By user-level abstraction I mean what should I call them and what kind of icon should I use to represent it in the UI? The concept of tags should be familiar to most users right now, but I'm not so sure hierarchical tags are, nor does the abstraction of tags completely fit.
What I have is actually something between folders and tags, in that each subtag is a proper subset of its parents. To get the contents of a folder-tag-thing you take its contents plus the contents of its sub-folder-tag-things and do that recursively. In a way they're like (and here's where I just partially answered my own question in the process of asking it) categories. What do you guys think of calling them categories? What kind of icon would you give it, since a category is an abstract concept rather than a physical object that can take a shape?
(Can wiki if requested)
Edit: For clarification, what I'm looking for is an abstraction for an end-user like Aunt Sally that easily grasp the concept. Ideally there is also a graphical representation (an icon) that can be easily associated with that concept.

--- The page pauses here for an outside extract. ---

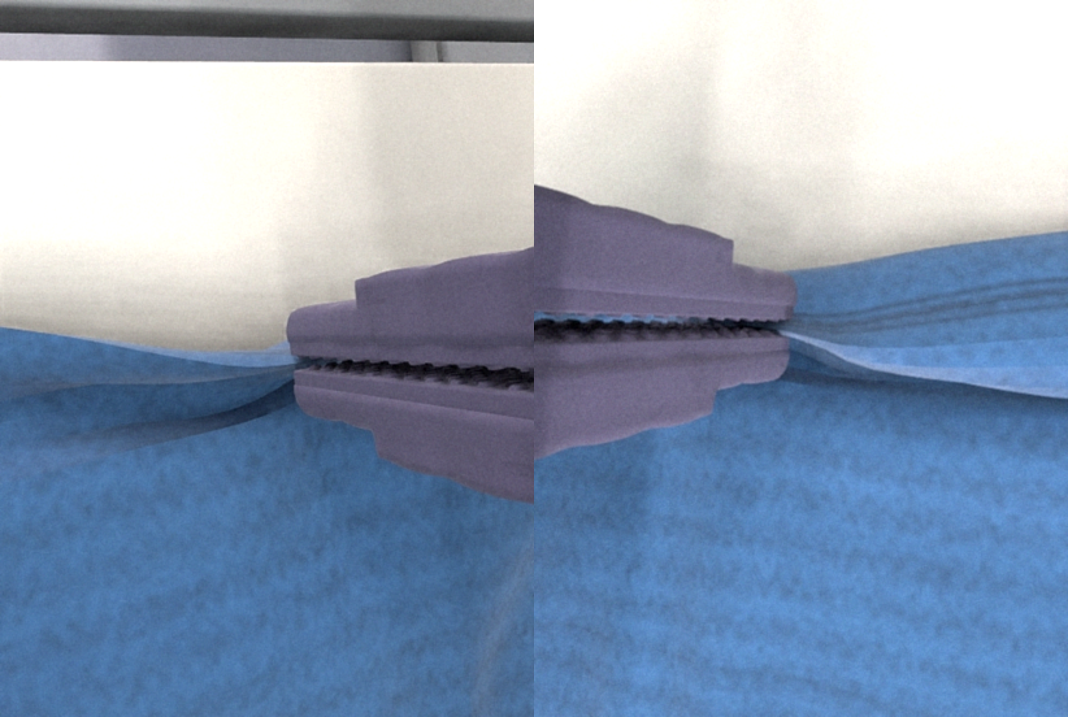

Edit2: One thing I did forget to mention is that an item can exist in more than on category (much like how Google Doc allows you to add an document to multiple folders). I guess I've kind sold myself on calling them categories. It just fits everything you can do with them. Something can belong to a more than one category, subcategories make sense, most subcategories people normally create lend themselves to an is-a relationship (for example, a Windows user might have say a folder called resumes in their My Documents folder, because a resume is a document, it would make sense that it's in My Documents as well if you think of the folders as categories)
What I still haven't figured out is the icon (I'm 99% sure I'm going to be using some kind of TreeView to display them in) I could just use a folder icon I suppose, maybe a custom folder-like icon unless anyone else has a better idea. Google calls them folders, so I guess it can't be too bad right?
To clarify further, my target audience will be people technical enough to know how to download and install the app, but that's about it.